Gaffer-tape galore at the ULB-campus again, it is that time of year. As always it takes a deep breath before I push the battered swing doors of the main location and dive under in the fluorescent-lit hallways filled with thousands of developers. The yearly Free and Open source Software Developers’ European Meeting gathers participants to any F/LOSS project you can think of.
Any project? This year, none of the dev-rooms, lightning-talks, BOFs, keynotes or tracks was devoted to Libre Graphics; fonts and visuals are missing from the overloaded program except for a lightning-talk on Libre Graphics Magazine by ginger coons. Someone behind me whispers: “A yellow slide, and blue hair … that must be interesting!”, and of course it was.

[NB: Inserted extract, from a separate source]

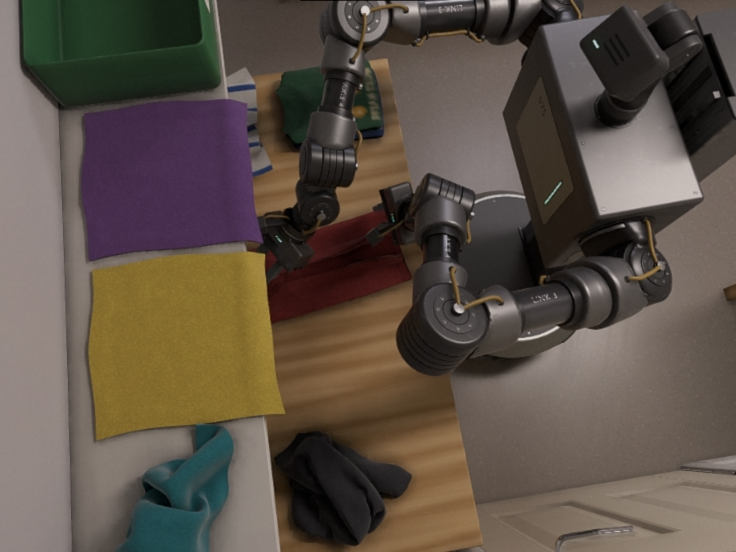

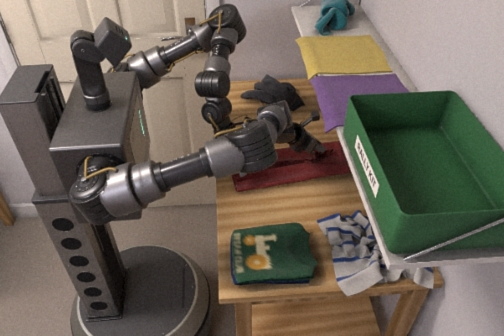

In the opening-speech, Eben Moglen rallies participants to “bring Freedom to their friends in the street”, and the gigantic lecture hall, filled-up to the last seat, responds excitedly to the connection Moglen makes between Free Software and current protests in Tunesia and Egypt. “There’s no time to waste,” he says; “Free Software must bring Freedom to the people”. I’m happy too, to see FOSDEM connect to a larger political reality than the F/LOSS-community itself (the 2008 opening speech Tux with Shades, Linux in Hollywood being an all-time low) and hoping that the OS Telephony track will put a bit of nuance to the statement that freedom is “when people bring their data home”.
We meet up with Claudia, Nicu, Michael, Agnez, Juliane, Amalia, Natalia, Pierros, Koen (inviting OSP to Void Warranties in Antwerp), Wauter, John, Jon, Jakub (documenting FOSDEM this time), ginger, Donna (she is now LPI certified!), Peter (happily manning the openSUSE stand), Wynke (organised a LinuxChix meet and explained how the Anti-harassment policy made it to the FOSDEM booklet against all odds) and many more. Some of them we’ll meet again tonight for dinner — it is an opportunity to start preparing LGM 2011.
In-between, I manage to see some talks and presentations; as always a mixed bag. The interesting observations from Dave Neary (“Community Anti-Patterns“) keep running through my head, and I was fascinated by the talk on Crash Data Analysis in the Mozilla Dev Room.
When all talks have ended, I wonder along the row of stands, trying to decide on this years’ souvenir: sticker or mug or T-shirt? I settle for a gold-colored pin: Free Software Foundation. Established in 1985.